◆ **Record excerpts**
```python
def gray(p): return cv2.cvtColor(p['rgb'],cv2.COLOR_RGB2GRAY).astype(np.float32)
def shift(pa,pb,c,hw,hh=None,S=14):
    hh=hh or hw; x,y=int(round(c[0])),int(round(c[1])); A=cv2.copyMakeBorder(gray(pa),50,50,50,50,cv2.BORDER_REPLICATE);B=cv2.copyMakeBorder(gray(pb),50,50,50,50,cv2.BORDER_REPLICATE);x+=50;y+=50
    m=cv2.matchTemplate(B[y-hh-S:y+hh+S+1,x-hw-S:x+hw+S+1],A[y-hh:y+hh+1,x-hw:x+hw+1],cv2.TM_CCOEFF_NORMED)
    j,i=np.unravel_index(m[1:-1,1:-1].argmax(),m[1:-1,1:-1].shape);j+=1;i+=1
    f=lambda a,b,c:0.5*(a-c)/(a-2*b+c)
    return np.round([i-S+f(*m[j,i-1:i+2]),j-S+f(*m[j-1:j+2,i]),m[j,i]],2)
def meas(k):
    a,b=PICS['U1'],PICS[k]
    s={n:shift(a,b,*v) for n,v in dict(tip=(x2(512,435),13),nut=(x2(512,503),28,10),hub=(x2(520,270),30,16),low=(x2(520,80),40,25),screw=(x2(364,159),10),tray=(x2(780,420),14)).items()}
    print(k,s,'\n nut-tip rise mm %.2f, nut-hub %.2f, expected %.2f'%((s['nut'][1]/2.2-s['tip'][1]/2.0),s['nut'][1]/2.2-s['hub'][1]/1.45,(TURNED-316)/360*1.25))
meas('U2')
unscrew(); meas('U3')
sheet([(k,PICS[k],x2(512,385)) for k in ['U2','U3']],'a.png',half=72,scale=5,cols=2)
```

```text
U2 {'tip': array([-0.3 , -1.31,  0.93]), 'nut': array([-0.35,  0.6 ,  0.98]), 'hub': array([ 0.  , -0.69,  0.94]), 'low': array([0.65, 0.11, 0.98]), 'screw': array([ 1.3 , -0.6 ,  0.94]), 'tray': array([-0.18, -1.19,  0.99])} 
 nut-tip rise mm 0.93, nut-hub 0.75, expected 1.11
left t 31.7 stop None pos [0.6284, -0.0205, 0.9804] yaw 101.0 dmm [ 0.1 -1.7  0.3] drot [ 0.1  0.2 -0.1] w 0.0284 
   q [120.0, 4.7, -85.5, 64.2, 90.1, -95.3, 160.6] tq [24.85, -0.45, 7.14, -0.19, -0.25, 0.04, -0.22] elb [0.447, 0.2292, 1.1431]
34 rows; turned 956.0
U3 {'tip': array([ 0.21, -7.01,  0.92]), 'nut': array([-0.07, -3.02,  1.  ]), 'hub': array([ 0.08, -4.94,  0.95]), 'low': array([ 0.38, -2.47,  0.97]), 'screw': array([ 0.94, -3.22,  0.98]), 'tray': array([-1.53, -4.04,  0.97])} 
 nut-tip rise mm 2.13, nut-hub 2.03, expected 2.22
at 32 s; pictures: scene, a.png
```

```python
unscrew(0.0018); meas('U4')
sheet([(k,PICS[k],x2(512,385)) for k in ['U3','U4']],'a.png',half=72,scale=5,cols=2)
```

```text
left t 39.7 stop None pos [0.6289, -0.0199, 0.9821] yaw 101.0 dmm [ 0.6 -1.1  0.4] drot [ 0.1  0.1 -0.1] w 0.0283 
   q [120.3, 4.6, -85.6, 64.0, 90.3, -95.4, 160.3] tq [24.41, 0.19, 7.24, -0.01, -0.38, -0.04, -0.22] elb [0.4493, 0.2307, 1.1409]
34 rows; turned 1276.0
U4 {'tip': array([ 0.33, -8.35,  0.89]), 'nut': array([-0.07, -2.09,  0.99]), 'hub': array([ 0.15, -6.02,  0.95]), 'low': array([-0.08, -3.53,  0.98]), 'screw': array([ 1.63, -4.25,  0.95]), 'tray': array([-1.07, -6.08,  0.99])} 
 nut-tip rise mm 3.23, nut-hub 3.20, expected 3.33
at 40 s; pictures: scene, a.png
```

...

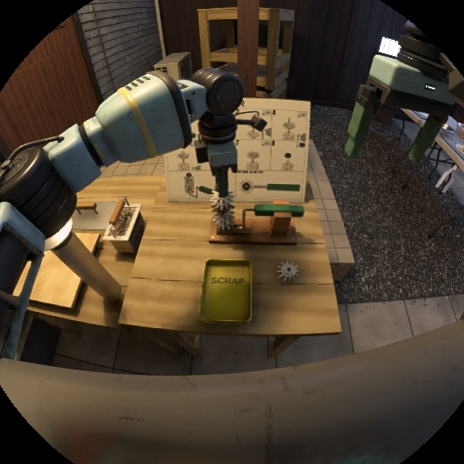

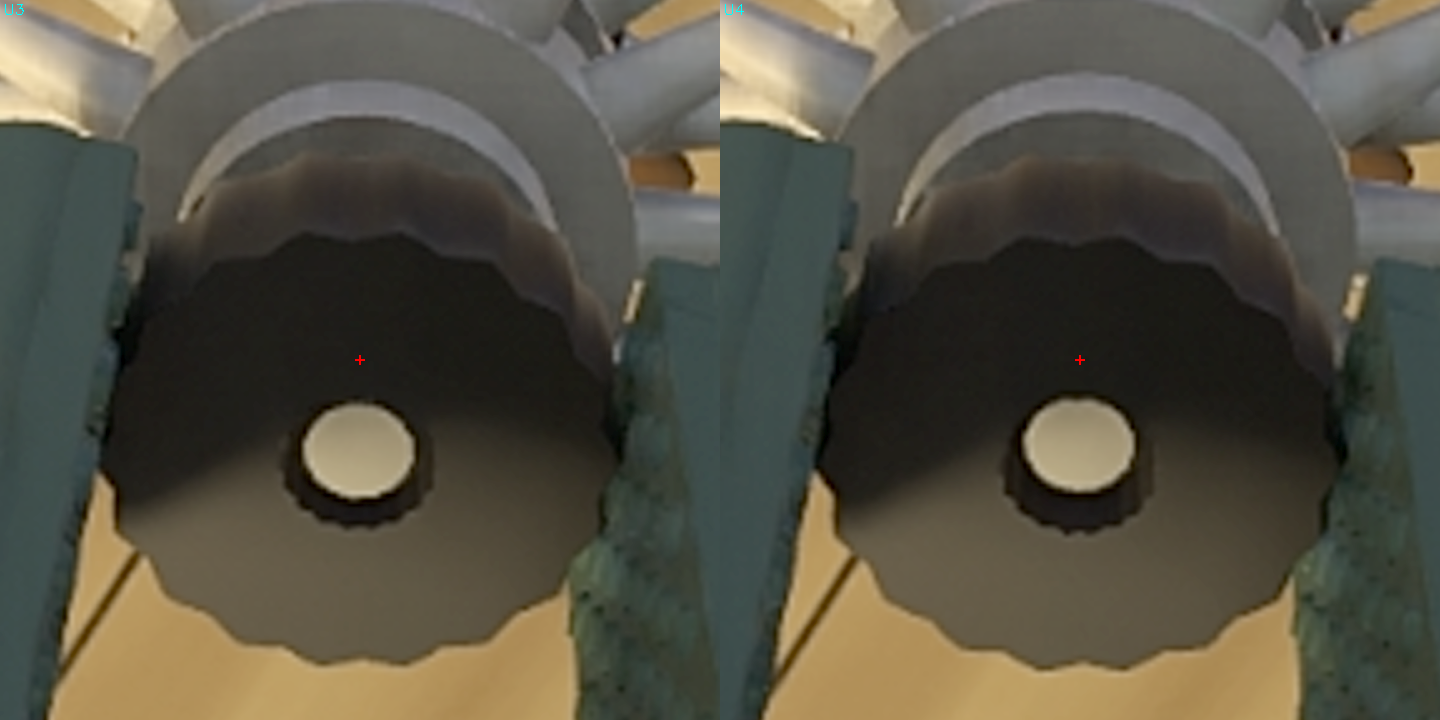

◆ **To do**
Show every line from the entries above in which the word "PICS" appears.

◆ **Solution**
    a,b=PICS['U1'],PICS[k]
sheet([(k,PICS[k],x2(512,385)) for k in ['U2','U3']],'a.png',half=72,scale=5,cols=2)
sheet([(k,PICS[k],x2(512,385)) for k in ['U3','U4']],'a.png',half=72,scale=5,cols=2)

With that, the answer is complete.